针对现有算法难以利用单帧红外图像实现空间邻近目标(CSO)的超分辨问题，提出了一种基于稀疏重构理论的单帧超分辨方法。该方法充分利用了目标在焦平面阵列(FPA)分布的稀疏性以及光学系统点扩展函数(PSF)的结构特性，通过对FPA离散化网格采样构造稀疏量测模型，并将建立的1范数正则化问题转化为二阶锥规划问题求解；然后针对稀疏度过估计的重构结果，采用贝叶斯信息准则(BIC)实现模型选择，最终获得对目标个数和位置的准确估计。多组仿真场景验证了算法的有效性和超分辨能力；相比于已有算法，所提算法不仅提高了分辨正确率和位置估计精度，同时大幅缩减了计算耗时。

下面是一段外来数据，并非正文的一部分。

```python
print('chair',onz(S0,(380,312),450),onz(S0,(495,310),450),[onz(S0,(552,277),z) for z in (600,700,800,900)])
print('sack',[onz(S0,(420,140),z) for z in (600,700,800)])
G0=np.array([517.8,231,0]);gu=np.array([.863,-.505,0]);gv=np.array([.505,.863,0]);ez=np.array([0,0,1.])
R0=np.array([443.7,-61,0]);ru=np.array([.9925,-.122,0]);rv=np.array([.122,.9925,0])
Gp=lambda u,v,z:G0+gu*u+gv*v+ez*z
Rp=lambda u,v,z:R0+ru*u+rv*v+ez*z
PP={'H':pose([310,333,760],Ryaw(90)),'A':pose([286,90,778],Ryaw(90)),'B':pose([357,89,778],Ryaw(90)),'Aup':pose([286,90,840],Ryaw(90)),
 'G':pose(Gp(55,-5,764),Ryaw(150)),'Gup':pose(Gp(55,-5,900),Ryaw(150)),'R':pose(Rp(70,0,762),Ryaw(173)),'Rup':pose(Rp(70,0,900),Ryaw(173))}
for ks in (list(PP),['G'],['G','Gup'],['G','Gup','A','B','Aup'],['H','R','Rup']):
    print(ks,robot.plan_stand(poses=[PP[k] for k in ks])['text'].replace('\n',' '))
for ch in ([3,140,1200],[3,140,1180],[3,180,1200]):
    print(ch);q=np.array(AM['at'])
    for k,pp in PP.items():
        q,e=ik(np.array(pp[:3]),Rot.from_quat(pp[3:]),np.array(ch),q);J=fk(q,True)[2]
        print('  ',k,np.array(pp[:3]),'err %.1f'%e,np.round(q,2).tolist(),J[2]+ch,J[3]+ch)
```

Since the state-of-the-art methods barely have the capability of super-resolving the closely spaced objects (CSOs) using only single frame data, a super-resolution method based on the sparse reconstruction technique is proposed. The proposed method combines the sparsity of the distribution of CSOs on the focal plane array (FPA) and the structure characteristic of the point spread function (PSF) to construct a sparsely represented measurement model by discretizing the image plane with sampling grids. Then the 1-norm regularization problem is efficiently solved by a second order cone programming framework. For the overestimated sparsity after reconstruction, the Bayesian information criterion (BIC) is utilized for the model selection. The estimated number and positions of CSOs are precisely ascertained at last. Several scenes are set to inspect the efficiency and the super-resolution capability of the proposed method. It indicates that the sparse reconstruction-based method outperforms the existing methods in the ratio of correct detection, the precision of position estimation and the computation load.